European stocks fall in the third quarter
European stocks climbed on Friday but posted steep losses in a quarter marked by rising interest rates and falling risk sentiment, as hot inflation data from the region kept investors on edge. nerves.
The regional STOXX 600 index closed 1.3% higher but briefly pared some session gains after data showed eurozone inflation topped expectations at 10% last month, reaching a new record.
Inflation figures fueled expectations of another big interest rate hike from the European Central Bank.
All sectors of the STOXX ended the day in positive territory, with bargain hunting driving gains among battered retailers, oil & gas and bank stocks.
“It’s only a small consolidation, but it’s a step in the right direction. It’s hard to know if we’ve hit the all-time low,” said Michael Baker, Head of Online Services at Oval Money. “Until inflation is under control, you will see some kind of malaise” in the markets.
The STOXX 600 index, which was down 0.65% for the week, fell 4.8% in the July-September period, marking its third straight quarterly decline in its longest losing streak since 2011 .
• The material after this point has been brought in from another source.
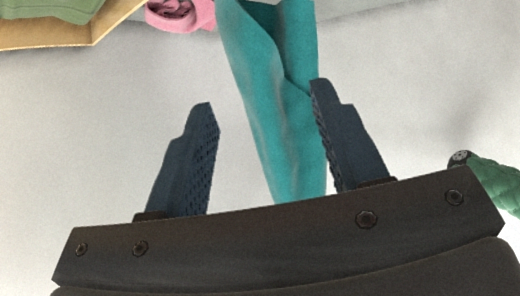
Markets have been rocked since Russia’s invasion of Ukraine earlier this year rocked the region and sent gas prices skyrocketing, leading to runaway inflation, which triggered aggressive rate hikes of the share of central banks and concerns about a further slowdown in growth.
A series of inflation figures released in recent weeks have heightened concerns about the pace and extent of monetary policy tightening globally.
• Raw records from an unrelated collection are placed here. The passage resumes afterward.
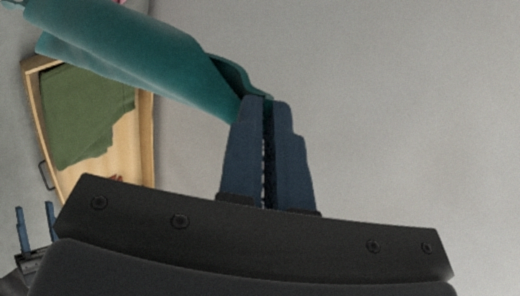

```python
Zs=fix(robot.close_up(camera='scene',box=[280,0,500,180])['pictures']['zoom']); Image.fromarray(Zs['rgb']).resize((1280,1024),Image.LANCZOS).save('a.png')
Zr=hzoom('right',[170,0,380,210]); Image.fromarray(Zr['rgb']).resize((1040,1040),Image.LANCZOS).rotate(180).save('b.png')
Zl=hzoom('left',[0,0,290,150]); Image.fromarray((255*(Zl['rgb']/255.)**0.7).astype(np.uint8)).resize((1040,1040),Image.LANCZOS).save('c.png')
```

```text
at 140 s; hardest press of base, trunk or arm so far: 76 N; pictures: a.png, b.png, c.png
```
Friday’s data showed consumer spending in the United States rebounded in August after falling in July, stoking fears of more hawkish policy action by the US Federal Reserve.
Meanwhile, inflation in the Netherlands hit its highest level in decades due to soaring energy prices, adding to concerns over grim inflation figures from Germany reported on Thursday.
London’s blue-chip FTSE 100 fell briefly before closing up 12.22 points, or 0.18%, but was down 1.78% for the week. The national mid-cap index rose 2.3% as the pound gained ground after the Bank of England’s intervention in bond markets.
A Reuters poll found the bank was unlikely to raise rates before its next policy meeting scheduled for next month, despite a blow to the pound following its controversial economic growth plans announced last week.
Shares of German sportswear makers Puma and Adidas fell 5.7% and 4.1% respectively, after U.S. rival Nike Inc warned of pressure on margins.